As verbalizações dos sujeitos foram registradas durante seis horas por dia: duas horas pela manhã, duas horas pela tarde e duas horas à noite. Cada sujeito foi observado durante três dias consecutivos (daqui por diante denominados Dia 1, Dia 2 e Dia 3) a contar do dia da intervenção cirúrgica (Dia 1), perfazendo portanto um total de 18 horas de verbalizações registradas para cada paciente. Para a tomada dos registros, cada período observacional consistia de duas horas de registros contínuos, com um intervalo de 15 minutos entre elas para descanso do observador.

Antes dos registros, cada auxiliar de pesquisa era treinado para identificar com 100% de acerto a "voz" do sujeito, distinguindo-a das dos seus companheiros de enfermaria através de registros gravados de voz de cada um deles, comparados posteriormente à observação visual/ auditiva das verbalizações anotadas por um outro observador, dentro da enfermaria.

Para cada período de observação, tinhase registros cursivos das verbalizações e gravados em fita magnética. A cada dia, o pesquisador comparava uma amostra das verbalizações registradas em fita magnética (20% do tempo total gravado) com os registros cursivos para o mesmo intervalo. O material registrado foi aceito somente quando comprovada a fidelidade entre os dois registros. Uma vez aceitos, a totalidade dos conteúdos verbais registrados no período foi incluída no estudo.

Um dos tratamentos clássicos desse tipo de dados consiste em organizá-los num catálogo de comportamentos ou um catálogo de categorias2 . Os episódios verbais podem ser separados por seus subtemas ou conteúdos e esses conteúdos organizados em categorias e subcategorias. Essas categorias e subcategorias são obtidas através de sucessivos exames do material registrado. Cada categoria e subcategoria são então definidas operacionalmente de forma a assegurar que determinados conteúdos possam ser incluídos somente em cada uma delas, com a exclusão de qualquer outra. Seguindo esses procedimentos, organizamos um Catálogo de Comportamento Verbal (apresentado integralmente no item "Resultados", abaixo) contendo três categorias técnicas (acrescido de mais uma categoria residual, "Outras") e 24 subcategorias. Nesse estudo, os conteúdos verbais foram considerados como subcategorias e as unidades temáticas que agregavam essas subcategorias denominadas categorias.

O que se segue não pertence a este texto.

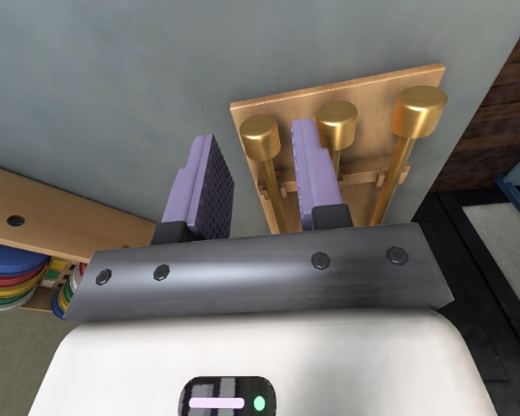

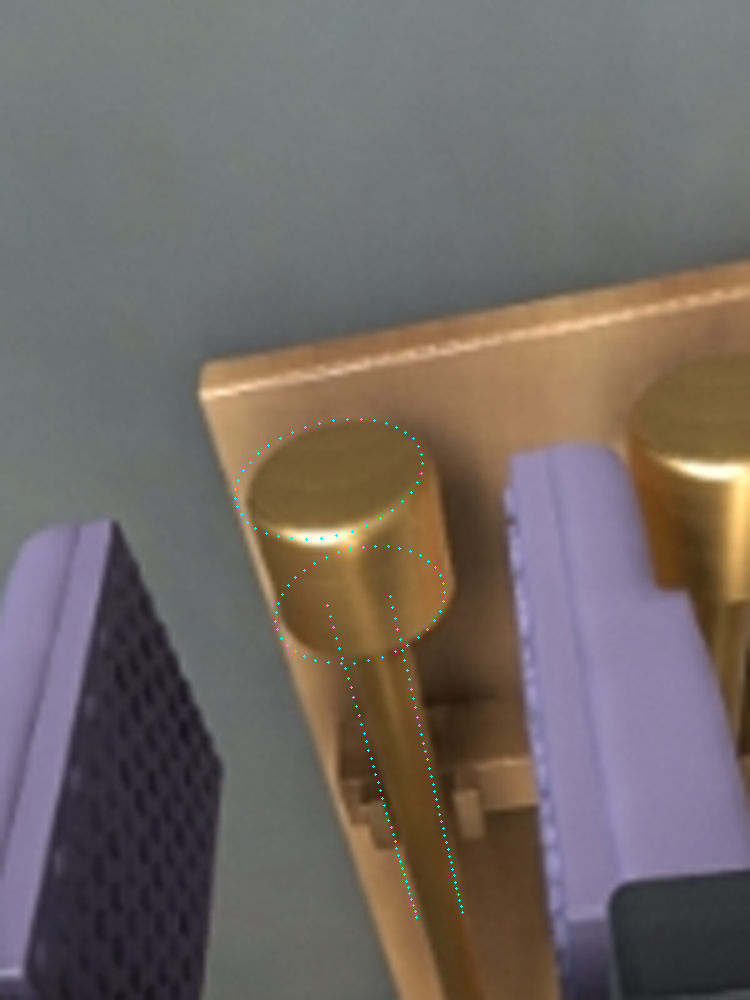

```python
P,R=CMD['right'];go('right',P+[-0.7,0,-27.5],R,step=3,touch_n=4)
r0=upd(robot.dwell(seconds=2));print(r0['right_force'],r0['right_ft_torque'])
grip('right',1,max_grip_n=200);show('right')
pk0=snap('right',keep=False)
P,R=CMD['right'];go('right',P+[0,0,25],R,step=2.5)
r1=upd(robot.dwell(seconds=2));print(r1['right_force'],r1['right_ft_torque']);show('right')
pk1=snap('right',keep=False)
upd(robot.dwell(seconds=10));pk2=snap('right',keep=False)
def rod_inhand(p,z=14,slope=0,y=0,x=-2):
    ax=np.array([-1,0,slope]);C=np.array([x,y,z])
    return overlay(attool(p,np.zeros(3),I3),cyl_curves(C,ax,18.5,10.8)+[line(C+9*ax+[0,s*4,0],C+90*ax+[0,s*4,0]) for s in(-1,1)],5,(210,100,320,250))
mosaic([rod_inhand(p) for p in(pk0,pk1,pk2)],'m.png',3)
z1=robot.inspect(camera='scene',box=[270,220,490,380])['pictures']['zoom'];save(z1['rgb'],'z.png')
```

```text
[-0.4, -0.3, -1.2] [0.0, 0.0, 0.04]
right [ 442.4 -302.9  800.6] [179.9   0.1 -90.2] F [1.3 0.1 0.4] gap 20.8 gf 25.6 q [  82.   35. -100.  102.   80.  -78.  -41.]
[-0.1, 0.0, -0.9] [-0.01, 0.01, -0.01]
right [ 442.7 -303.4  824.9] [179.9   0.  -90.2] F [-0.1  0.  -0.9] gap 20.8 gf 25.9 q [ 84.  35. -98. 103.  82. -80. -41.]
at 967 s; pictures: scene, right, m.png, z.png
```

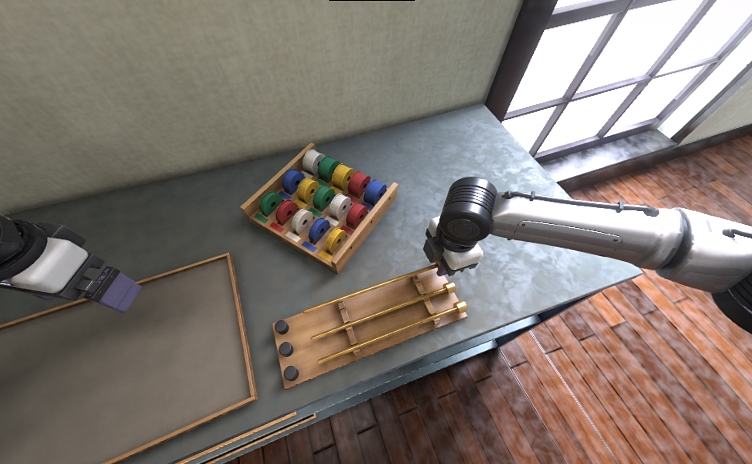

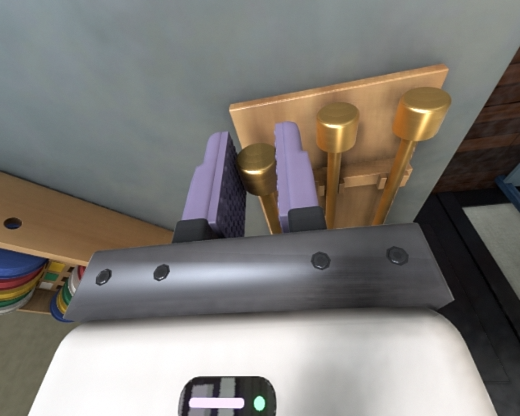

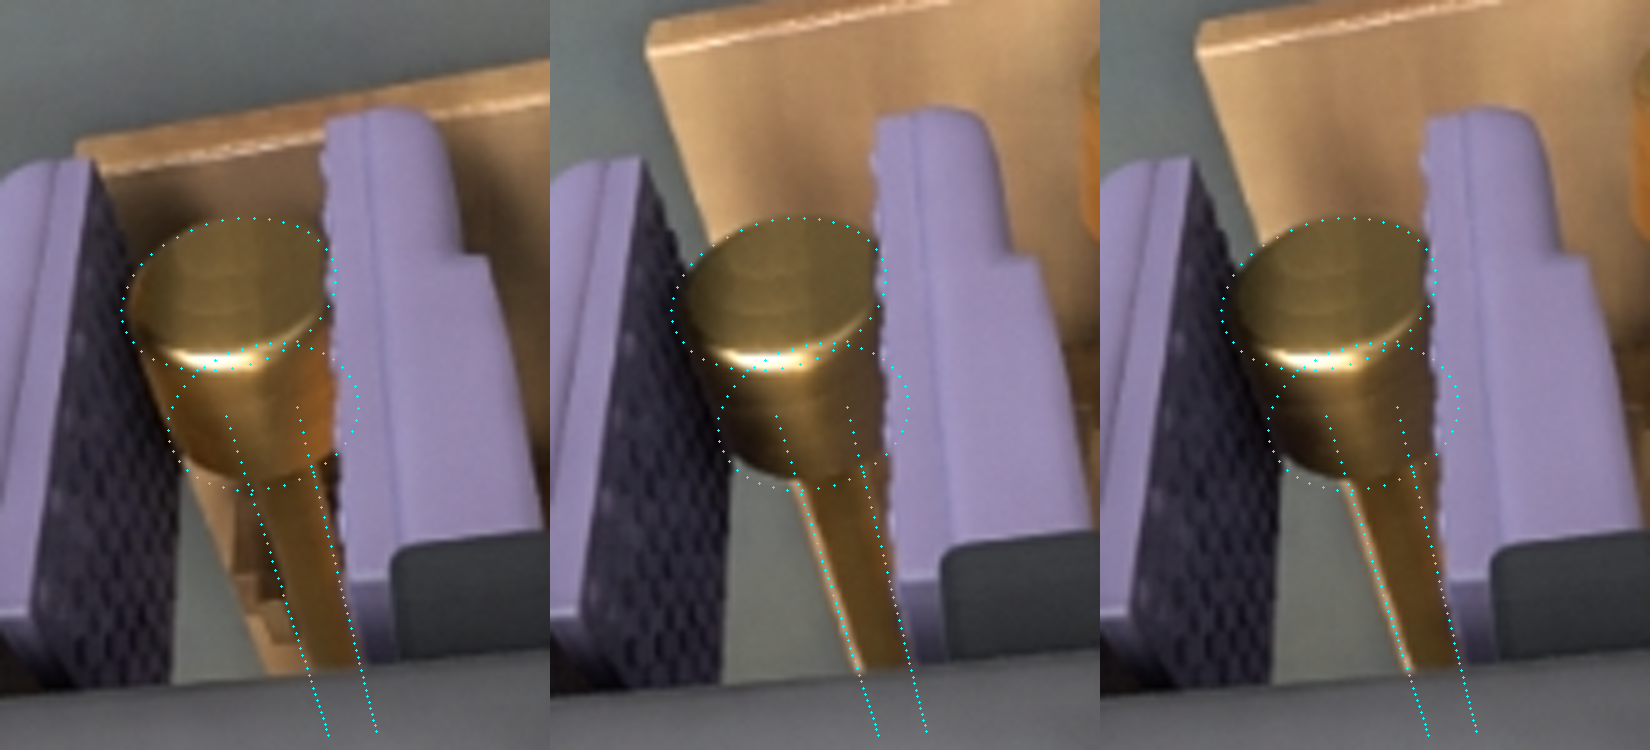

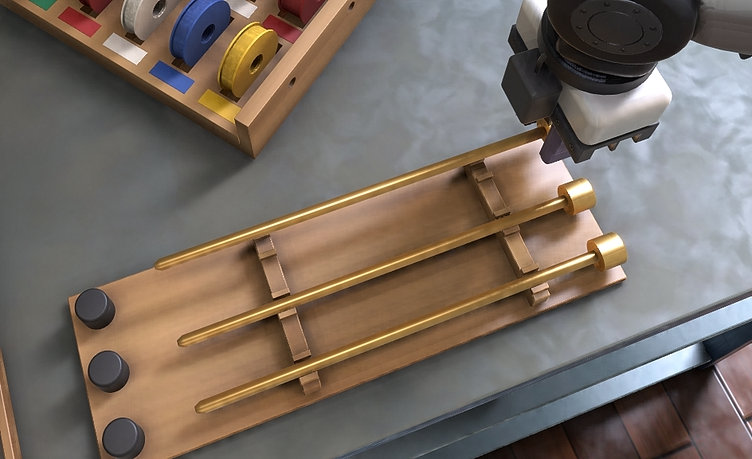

Em estudos onde o episódio verbal é a variável observada, são comuns conteúdos que podem ser considerados em mais de uma subcategoria. Para minimizar esse problema, as categorias e subcategorias foram organizadas numa hierarquia descendente, na ordem em que estão apresentadas no Catálogo. Dessa maneira, um dado conteúdo verbal foi incluído na categoria hierárquica mais alta que pudesse conter a maior parte do seu conteúdo. Não obstante, e com o objetivo de reduzir um possível viés do pesquisador que pudesse levá-lo a favorecer categorias de maior interesse para a investigação, sempre e quando o conteúdo apresentou uma reconhecida ambigüidade, a categorização foi feita na categoria hierárquica mais baixa que pudesse contê-lo.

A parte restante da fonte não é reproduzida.